In a lunch with reporters following his address, Mr. Schiro said that "this recovery is a process, not an event," stressing that while prices are bound to ease in selected lines, "there are still too many fundamental factors going in the wrong direction" to justify a soft market.

Mr. Schiro was far from alone in his position. "It's hard to understand the euphoria over the rate increases of the past couple of years, since as an industry we still have so much farther to go to get to an even marginally acceptable return-on-equity," said Maurice Greenberg, chairman and CEO of American International Group in New York. "How can you attract capital to an industry with such dismal results?"

In his address, he said "rates are up, but that hasn't shown up in the bottom lines of a lot of companies because of balance sheet woes," citing reserve charges to cover underestimated exposures from prior years such as asbestos as well as underpriced mainstream business in the last soft market.

"It doesn't make sense to me to hear that rates are softening with results still so fundamentally poor," he said. "With interest rates as low as they are, we need a much lower combined ratio to attract capital.'

He said if rates flatten out or start to slip, return on equity "will fall below 10 percent again and no one will want to invest in our industry." Mr. Greenberg added that "in a risk business like ours, the pursuit of marketshare at the expense of earnings is not a great strategy."

Following Mr. Greenberg's speech, William Berkley, chairman and CEO of W.R. Berkley Corp. in Greenwich, Conn., said during a discussion of capital strength that "the goal of any carrier should not just be to sell more insurance and get bigger, but to make more money on a risk-adjusted basis. That requires adequate pricing."

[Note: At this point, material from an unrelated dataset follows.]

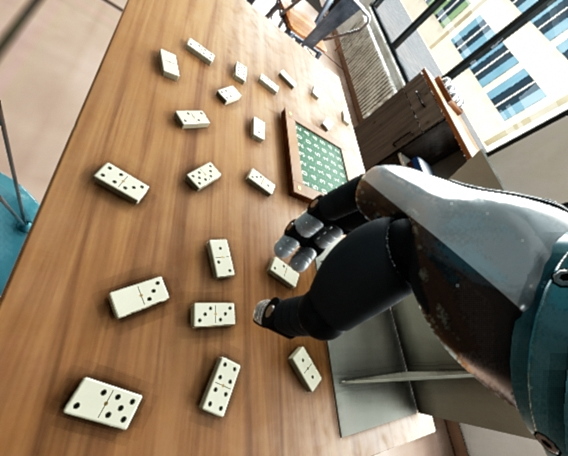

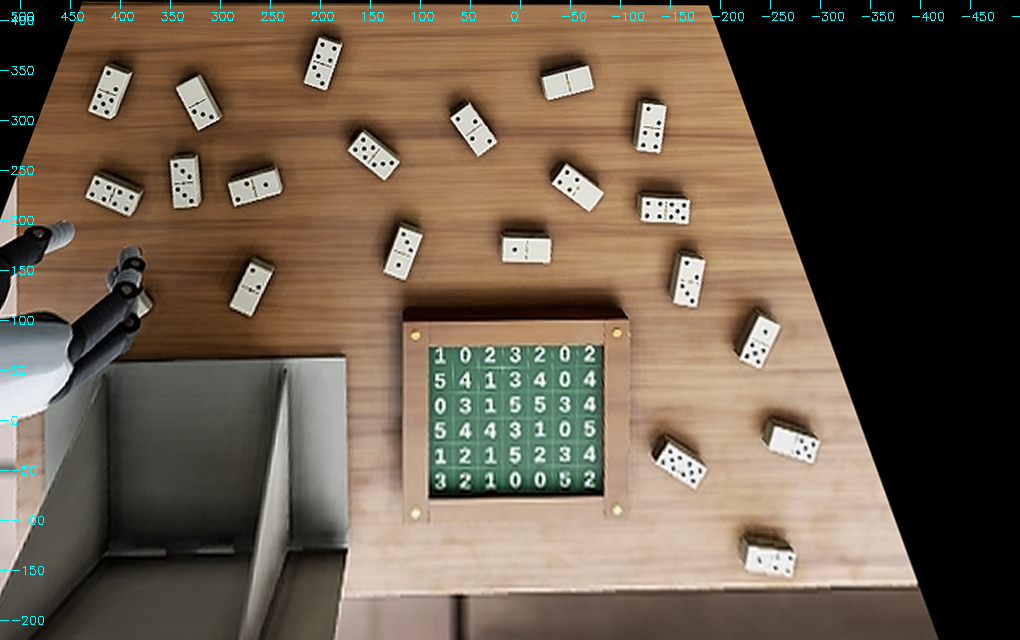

During a panel discussion assessing the reinsurance industry, John Phelan, chairman and CEO of American Re-Insurance Company in Princeton, N.J., predicted that the market would remain "disciplined" for the next year or two because "reserving issues are not behind us, investment income will not be sufficient to fuel cash-flow underwriting, and there will be pressure from rating agencies."

Suggesting that the threat of a downgrade will keep carriers from recklessly cutting premiums, he said: "Let your earnings fall and see what happens to your rating."

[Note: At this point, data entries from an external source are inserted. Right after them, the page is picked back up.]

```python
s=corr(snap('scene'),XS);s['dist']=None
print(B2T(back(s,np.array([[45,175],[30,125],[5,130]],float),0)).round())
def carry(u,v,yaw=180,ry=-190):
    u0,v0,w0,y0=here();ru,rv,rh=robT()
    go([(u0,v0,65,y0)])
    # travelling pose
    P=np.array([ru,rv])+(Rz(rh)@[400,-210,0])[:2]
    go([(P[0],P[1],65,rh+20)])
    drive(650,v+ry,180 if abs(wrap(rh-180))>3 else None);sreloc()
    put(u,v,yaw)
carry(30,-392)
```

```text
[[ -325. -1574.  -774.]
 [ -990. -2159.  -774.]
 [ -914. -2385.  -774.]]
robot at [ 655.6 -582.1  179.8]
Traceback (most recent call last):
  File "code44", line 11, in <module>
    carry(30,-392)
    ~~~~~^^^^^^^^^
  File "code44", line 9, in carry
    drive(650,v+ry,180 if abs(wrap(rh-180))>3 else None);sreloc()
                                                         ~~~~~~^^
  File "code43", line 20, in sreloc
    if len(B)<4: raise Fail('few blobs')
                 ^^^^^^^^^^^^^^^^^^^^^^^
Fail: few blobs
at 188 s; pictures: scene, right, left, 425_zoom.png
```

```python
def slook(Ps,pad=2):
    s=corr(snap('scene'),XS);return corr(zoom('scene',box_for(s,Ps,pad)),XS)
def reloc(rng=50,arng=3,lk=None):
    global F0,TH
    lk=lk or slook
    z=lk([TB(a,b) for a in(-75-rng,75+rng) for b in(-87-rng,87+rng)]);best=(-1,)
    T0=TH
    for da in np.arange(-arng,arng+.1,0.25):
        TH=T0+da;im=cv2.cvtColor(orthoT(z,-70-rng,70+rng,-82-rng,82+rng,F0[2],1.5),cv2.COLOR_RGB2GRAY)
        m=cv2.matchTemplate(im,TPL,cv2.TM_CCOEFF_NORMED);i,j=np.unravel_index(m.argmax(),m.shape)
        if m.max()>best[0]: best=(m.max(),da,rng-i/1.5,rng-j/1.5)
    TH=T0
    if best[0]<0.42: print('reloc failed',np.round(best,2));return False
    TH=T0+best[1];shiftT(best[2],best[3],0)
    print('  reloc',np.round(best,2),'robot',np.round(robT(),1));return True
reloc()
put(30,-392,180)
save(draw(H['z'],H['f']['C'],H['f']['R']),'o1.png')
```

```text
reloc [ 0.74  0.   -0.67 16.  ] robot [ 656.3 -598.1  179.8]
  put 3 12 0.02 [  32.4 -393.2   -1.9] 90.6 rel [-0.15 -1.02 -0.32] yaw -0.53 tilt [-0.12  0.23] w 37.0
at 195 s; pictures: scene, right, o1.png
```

However, he warned that "if we're not careful, all this talk of a soft market will become a self-fulfilling prophesy."

Brian Duperreault, chairman and CEO of ACE Ltd. in Bermuda, said fear of a soft market might be premature.

"The fact that there have been price adjustments doesn't bother me. It's natural to adjust rates according to risk, like the industry is doing in the property market. The rates are still reasonable and appropriate given the risk," he said. "However, the question is whether we as an industry will be disciplined enough to keep demanding appropriate rates, given the risks we're being asked to assume."

Lamenting that insurance industry returns on equity are "pathetic, and have been for some time," he said "if we start accepting prices knowing they are insufficient for the risks we're taking on, we deserve what we get, and the moment of truth is coming."

For all the talk at the meeting of the need for underwriting discipline, Mr. Duperreault conceded that "all bets are off" if investment income rebounds for insurers. "If interest rates go up, insurance rates are going to start to go down. That's the way it works," he said.

The challenge is to know when rates have dropped too far and to be prepared to cut back on lines where pricing is inadequate, he added.

"We're in the professional gambling business," he said. "As with any risk business, you have to know when to stop playing the game and when to fold. We have a lot of people in this industry who don't know how to play this game and are not natural risk-takers."